African Moors introduced learning and civilization in Spain. The Moors began invading Spain around 711 AD when an African army, under leader Tariq ibn-Ziyad, crossed the Strait of Gibraltar from North Africa invading the Iberian peninsula ‘Andalus’ (Spain under Visigoths).
Tarik Ibn Zayid led 300 Arabs and 6700 Africans in conquering Spain around 700 A.D. A European scholar sympathetic to the Spaniards remembered the conquest in this way: 📸 And second image from Alfonso X description. 📷
The Moors, who ruled Spain for 800 yrs, introduced new scientific techniques to Europe, i.e astrolabe, a device for measuring the position of the stars and planets. Scientific progress in Astronomy, Chemistry, Physics, Maths, Geography and Philosophy flourished in Moorish Spain.

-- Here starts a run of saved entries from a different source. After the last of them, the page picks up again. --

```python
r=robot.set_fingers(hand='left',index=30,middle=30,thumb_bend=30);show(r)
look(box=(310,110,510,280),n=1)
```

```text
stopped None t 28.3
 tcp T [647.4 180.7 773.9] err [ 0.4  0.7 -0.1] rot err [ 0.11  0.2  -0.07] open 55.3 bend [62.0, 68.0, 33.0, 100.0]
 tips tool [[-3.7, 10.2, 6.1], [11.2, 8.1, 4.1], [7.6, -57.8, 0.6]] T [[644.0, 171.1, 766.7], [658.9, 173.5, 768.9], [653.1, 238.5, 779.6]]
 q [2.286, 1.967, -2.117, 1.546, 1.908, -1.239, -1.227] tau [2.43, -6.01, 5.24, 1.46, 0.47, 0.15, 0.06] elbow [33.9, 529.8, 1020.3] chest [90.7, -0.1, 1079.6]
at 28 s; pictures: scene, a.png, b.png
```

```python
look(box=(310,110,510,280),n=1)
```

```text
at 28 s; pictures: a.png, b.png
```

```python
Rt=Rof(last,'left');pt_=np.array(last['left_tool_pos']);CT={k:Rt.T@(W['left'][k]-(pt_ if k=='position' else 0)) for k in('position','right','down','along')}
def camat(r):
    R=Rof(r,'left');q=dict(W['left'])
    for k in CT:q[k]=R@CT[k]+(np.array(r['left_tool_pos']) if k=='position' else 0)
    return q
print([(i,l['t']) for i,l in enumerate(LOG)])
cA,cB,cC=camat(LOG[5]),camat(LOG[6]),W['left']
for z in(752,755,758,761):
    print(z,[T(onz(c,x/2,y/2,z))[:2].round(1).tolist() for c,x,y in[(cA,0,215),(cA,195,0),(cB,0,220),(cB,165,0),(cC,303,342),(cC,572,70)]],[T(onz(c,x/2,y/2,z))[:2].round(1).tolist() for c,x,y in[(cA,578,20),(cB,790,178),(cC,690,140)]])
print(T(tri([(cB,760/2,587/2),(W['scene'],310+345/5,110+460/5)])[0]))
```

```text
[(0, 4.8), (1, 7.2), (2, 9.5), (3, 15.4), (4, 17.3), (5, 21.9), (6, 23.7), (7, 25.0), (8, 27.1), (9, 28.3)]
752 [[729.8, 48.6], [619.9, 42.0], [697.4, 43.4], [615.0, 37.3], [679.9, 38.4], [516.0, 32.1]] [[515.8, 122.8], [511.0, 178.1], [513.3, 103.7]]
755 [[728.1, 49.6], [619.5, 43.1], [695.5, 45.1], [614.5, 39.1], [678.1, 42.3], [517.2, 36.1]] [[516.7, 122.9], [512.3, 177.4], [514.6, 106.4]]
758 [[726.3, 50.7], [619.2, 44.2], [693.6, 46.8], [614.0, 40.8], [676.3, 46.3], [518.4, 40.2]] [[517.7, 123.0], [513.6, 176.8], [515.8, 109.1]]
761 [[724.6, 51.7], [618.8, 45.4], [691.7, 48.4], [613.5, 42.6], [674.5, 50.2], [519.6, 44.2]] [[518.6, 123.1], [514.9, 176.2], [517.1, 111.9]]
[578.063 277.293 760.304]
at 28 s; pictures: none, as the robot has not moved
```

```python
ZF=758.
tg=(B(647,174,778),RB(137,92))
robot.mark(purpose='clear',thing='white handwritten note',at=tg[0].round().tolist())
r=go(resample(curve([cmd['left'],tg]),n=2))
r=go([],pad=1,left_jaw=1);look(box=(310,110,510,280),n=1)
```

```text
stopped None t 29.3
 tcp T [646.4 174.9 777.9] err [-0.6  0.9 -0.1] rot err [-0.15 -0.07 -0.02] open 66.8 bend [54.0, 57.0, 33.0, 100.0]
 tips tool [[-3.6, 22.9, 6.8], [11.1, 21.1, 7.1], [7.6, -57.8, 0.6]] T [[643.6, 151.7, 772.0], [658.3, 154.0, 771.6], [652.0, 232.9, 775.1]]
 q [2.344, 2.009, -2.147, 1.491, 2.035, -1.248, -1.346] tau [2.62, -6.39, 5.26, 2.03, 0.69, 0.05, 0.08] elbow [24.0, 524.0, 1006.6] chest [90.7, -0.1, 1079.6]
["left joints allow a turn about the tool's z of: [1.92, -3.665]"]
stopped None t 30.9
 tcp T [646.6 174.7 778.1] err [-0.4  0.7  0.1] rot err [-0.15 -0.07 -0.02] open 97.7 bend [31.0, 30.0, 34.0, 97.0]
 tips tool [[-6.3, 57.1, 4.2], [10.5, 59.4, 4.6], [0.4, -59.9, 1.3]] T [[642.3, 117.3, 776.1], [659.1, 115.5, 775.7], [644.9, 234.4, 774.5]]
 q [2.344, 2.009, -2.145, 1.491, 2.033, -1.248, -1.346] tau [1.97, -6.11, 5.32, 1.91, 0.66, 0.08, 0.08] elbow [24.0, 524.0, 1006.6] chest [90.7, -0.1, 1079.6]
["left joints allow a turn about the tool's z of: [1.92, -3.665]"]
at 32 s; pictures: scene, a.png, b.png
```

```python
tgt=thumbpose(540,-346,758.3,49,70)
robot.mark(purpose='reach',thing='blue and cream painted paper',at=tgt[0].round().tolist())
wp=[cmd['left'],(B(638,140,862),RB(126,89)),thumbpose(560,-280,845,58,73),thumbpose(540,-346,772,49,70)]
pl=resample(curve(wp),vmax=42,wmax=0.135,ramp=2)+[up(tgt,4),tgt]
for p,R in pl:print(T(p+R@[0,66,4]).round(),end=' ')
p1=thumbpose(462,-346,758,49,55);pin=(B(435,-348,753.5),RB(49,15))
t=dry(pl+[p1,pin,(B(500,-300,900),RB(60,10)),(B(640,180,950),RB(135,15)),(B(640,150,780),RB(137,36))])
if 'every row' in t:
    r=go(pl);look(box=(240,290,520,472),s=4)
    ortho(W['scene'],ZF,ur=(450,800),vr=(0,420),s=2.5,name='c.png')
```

Basil Davidson, a noted historians recognized and declared that there were no lands at that time (the eighth century) “more admired by its neighbours, or more comfortable to live in, than a rich African civilization which took shape in Spain”

📸Moors of Spain/Portugal & Basil
At its height, Córdova, the heart of Moorish territory in Spain, was the most modern city in Europe. The streets were well-paved, with raised sidewalks for pedestrians. During the night, ten miles of streets were well illuminated by lamps.

📸 The Moors Head craven
This was hundreds of years before there was a paved street in Paris or a street lamp in London. Cordova had 900 public baths – we are told that a poor Moor would go without bread rather than soap!
The Great Mosque of Córdoba (La Mezquita) is still one of the architectural wonders of the world in spite of later Spanish disfigurements. Its low scarlet and gold roof, jasper and and porphyry, was lit by thousands of brass and silver lamps which burned perfumed oil.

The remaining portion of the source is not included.